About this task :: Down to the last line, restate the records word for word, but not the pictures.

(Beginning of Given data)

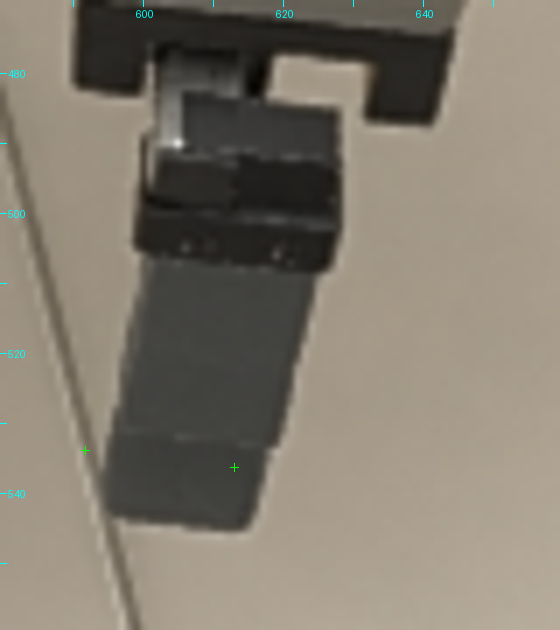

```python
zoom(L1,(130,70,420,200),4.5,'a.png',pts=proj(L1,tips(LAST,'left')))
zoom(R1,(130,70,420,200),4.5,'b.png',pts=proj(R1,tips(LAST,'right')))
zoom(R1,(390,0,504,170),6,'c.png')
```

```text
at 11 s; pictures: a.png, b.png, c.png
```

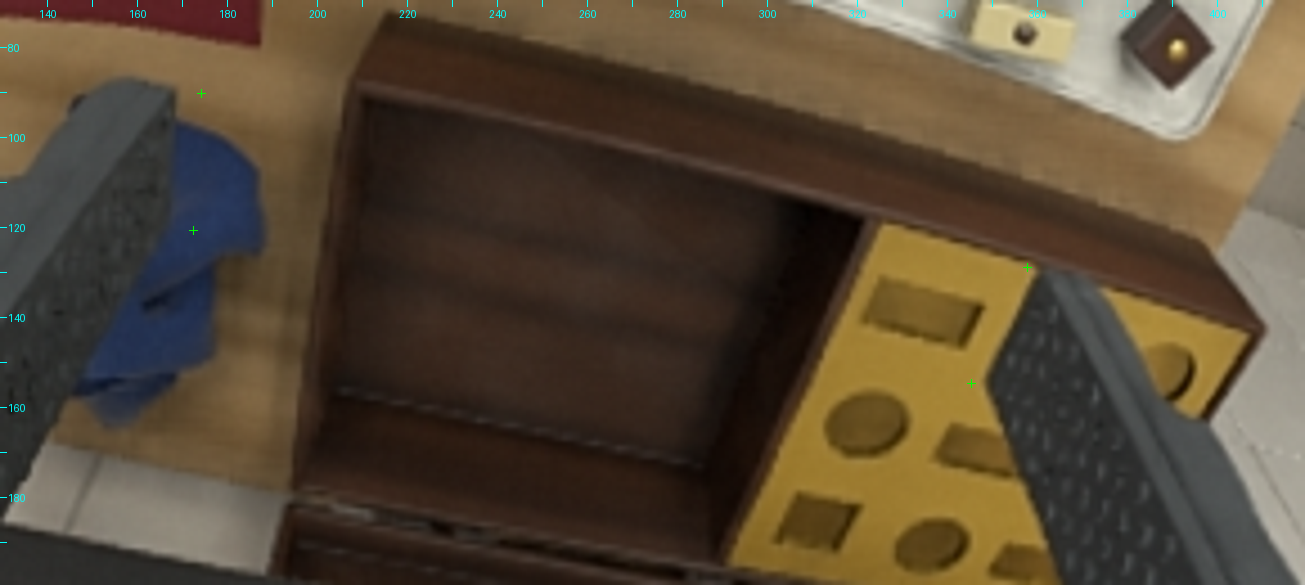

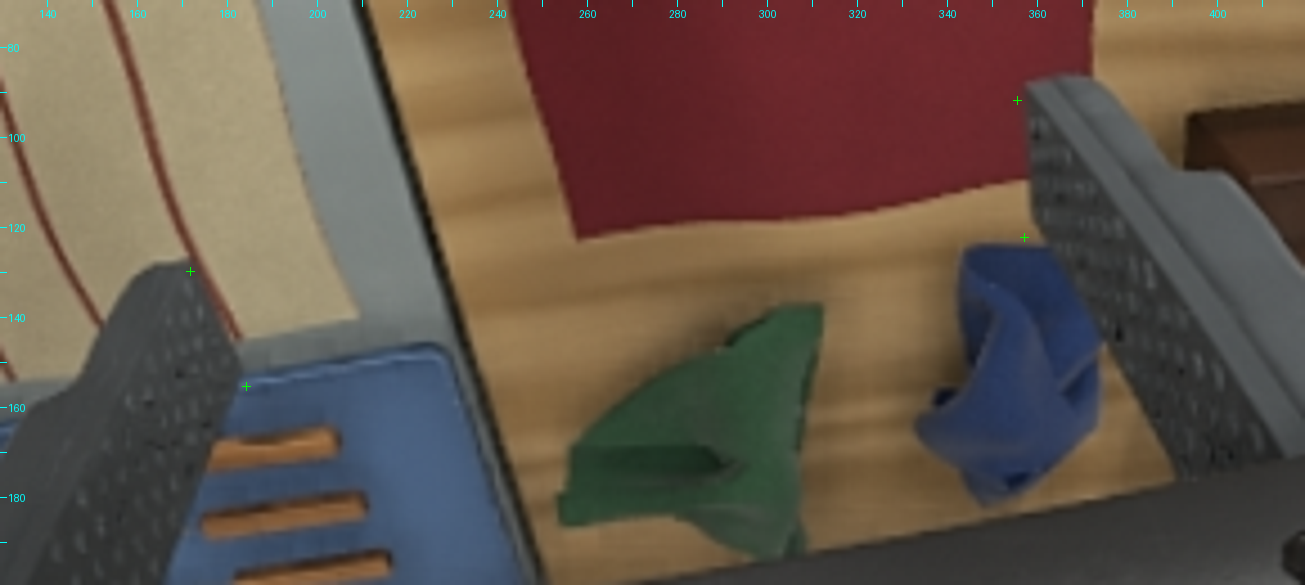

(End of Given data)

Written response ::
```python
zoom(L1,(130,70,420,200),4.5,'a.png',pts=proj(L1,tips(LAST,'left')))
zoom(R1,(130,70,420,200),4.5,'b.png',pts=proj(R1,tips(LAST,'right')))
zoom(R1,(390,0,504,170),6,'c.png')
```

```text
at 11 s; pictures: a.png, b.png, c.png
```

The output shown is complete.